The plaintiff did testify that Mr. Gilland told her, when she informed him of her injury, that “they had been playing in the hallways before with hockey sticks and pucks.” This was admitted in evidence over objection by the city and the Authority. It is not necessary to pass upon the validity of these objections, for, even though incompetent, this evidence was admitted and must be considered as if competent for the purpose of the motion for judgment of nonsuit. Ballard v. Ballard, 230 N.C. 629, 55 S.E. 2d 316. It must, for this purpose, be taken as true notwithstanding the testimony by Mr. Gilland, called as a witness by the plaintiff, that he had never seen or been told of children playing with these things in the vicinity of the hospitality room. Conflicts in evidence offered by the plaintiff must be resolved in her favor for the purposes of this motion. Coleman v. Colonial Stores, 259 N.C. 241, 130 S.E. 2d 338. Nevertheless, this shows nothing as to when or how long such activities were observed. There is nothing to show that the city and the Authority did not on such occasion, whenever it was, move promptly and effectively to stop the dangerous activity. There is nothing to show that this same group of boys was involved in the former play or that the city or the Authority had any reason to suppose it would recur.

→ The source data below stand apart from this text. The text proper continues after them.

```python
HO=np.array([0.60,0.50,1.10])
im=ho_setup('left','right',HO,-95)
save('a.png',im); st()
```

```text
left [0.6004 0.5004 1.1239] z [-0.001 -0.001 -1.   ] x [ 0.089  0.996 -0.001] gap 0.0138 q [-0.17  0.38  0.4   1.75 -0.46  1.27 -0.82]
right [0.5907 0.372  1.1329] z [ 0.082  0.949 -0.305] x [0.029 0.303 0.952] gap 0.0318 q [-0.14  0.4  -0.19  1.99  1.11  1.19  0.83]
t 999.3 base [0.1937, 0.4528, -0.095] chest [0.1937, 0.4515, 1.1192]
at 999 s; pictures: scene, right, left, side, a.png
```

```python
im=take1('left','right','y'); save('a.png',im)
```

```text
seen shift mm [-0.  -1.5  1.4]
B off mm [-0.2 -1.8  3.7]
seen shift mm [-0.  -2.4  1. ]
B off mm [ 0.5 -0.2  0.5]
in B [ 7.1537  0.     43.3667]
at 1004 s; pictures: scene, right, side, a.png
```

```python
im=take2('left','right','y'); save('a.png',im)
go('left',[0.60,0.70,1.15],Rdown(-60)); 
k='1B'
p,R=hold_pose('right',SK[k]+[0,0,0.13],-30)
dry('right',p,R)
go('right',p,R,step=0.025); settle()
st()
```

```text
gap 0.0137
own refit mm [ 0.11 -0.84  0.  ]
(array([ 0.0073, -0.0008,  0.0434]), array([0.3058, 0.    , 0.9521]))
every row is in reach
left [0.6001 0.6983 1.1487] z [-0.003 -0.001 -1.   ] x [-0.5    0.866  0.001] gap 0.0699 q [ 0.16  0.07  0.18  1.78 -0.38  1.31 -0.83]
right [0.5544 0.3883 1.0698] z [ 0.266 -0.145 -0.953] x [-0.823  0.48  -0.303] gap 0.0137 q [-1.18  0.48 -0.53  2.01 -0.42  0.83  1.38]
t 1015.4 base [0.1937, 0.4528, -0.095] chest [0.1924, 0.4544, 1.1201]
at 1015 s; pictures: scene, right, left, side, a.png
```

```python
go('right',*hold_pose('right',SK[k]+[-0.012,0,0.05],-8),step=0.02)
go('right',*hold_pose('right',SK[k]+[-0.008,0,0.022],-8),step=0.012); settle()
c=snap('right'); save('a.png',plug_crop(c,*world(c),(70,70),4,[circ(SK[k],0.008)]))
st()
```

The testimony that on unspecified occasions some boys' had been observed kicking paper cups about in a corridor of the Coliseum does riot justify an inference that such activity was either danger-our or recurring or known to the city or the Authority.
The evidence offered by the plaintiff is, therefore, not sufficient to justify a finding that a condition precedent to her right to recover from the city or the Authority existed. Therefore, the motions of the city and the Authority for judgment of nonsuit should have been granted.